A Pilot Study of End-Tidal Carbon Dioxide in Prediction of Inhospital Cardiac Arrests

A validated means to predict inhospital cardiac arrest is lacking. The purpose of this study was to evaluate the changes in end-tidal carbon dioxide, as it correlates with the progression to inhospital cardiac arrest in ICU patients. DESIGN, SETTING, AND PATIENTS: Single-center, retrospective cohort study of mechanically ventilated ICU patients (age > 18 yr old) having inhospital cardiac arrest with advanced cardiac life support and continuous end-tidal carbon dioxide monitoring at a single academic center from 2014 to 2017. Demographics, clinical variables, and outcomes were collected. End-tidal carbon dioxide was collected from 5 to 2,880 minutes before inhospital cardiac arrest. Data were analyzed using descriptive statistics, and model estimates were generated using a repeated-measures categorical model with restricted maximum likelihood estimation and fully specified (autoregressive) covariance to assess the effect of time on changes in end-tidal carbon dioxide. MEASUREMENTS AND MAIN RESULTS: A total of 788 patients were identified and 104 met inclusion criteria, where 62% were male with an average age of 58.5 years. Seventy-four percent required vasopressors and 72% experienced pulseless electrical activity. Mean end-tidal carbon dioxide 5 minutes prior to inhospital cardiac arrest was significantly lower than all evaluated time points except 180 minutes (p < 0.05). One patient survived to hospital discharge. In multivariate logistic regression modeling for return of spontaneous circulation, a greater change in the prearrest end-tidal carbon dioxide maximum to prearrest end-tidal carbon dioxide minimum was associated with a decreased likelihood of return of spontaneous circulation (odds ratio 0.903; 95% CI, 0.832–0.979; p = 0.014).

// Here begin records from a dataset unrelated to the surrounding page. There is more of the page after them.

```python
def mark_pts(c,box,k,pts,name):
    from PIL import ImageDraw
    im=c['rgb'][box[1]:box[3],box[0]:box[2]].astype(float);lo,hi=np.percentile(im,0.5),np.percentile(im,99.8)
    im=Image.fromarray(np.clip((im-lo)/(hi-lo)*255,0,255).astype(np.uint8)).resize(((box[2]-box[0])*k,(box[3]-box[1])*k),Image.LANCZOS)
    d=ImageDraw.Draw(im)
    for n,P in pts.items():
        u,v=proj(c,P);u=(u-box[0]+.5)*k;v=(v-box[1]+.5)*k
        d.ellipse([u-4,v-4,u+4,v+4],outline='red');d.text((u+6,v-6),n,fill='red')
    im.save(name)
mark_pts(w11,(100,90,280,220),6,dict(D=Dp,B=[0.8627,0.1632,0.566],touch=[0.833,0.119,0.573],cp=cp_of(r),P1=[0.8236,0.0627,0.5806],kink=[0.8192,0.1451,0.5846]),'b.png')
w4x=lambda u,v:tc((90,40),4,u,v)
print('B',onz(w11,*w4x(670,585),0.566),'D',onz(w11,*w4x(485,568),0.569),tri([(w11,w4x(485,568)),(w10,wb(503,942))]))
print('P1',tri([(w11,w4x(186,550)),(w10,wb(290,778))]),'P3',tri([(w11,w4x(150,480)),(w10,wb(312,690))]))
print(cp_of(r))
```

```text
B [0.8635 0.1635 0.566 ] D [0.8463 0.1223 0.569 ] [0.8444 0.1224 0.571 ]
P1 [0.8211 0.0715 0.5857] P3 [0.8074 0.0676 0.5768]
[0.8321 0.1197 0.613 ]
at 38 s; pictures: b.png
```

Additionally, a change from prearrest end-tidal carbon dioxide maximum to prearrest end-tidal carbon dioxide minimum greater than 17 mm Hg was associated with a decreased likelihood of return of spontaneous circulation and odds ratio 0.150; 95% CI, 0.036–0.66; p = 0.012). CONCLUSIONS: Mean end-tidal carbon dioxide is significantly lower immediately before inhospital cardiac arrest. The statistical and clinical significance of end-tidal carbon dioxide may highlight its utility for predicting inhospital cardiac arrest in ICU patients. Comparison analysis and modeling explorations in a larger cohort are needed.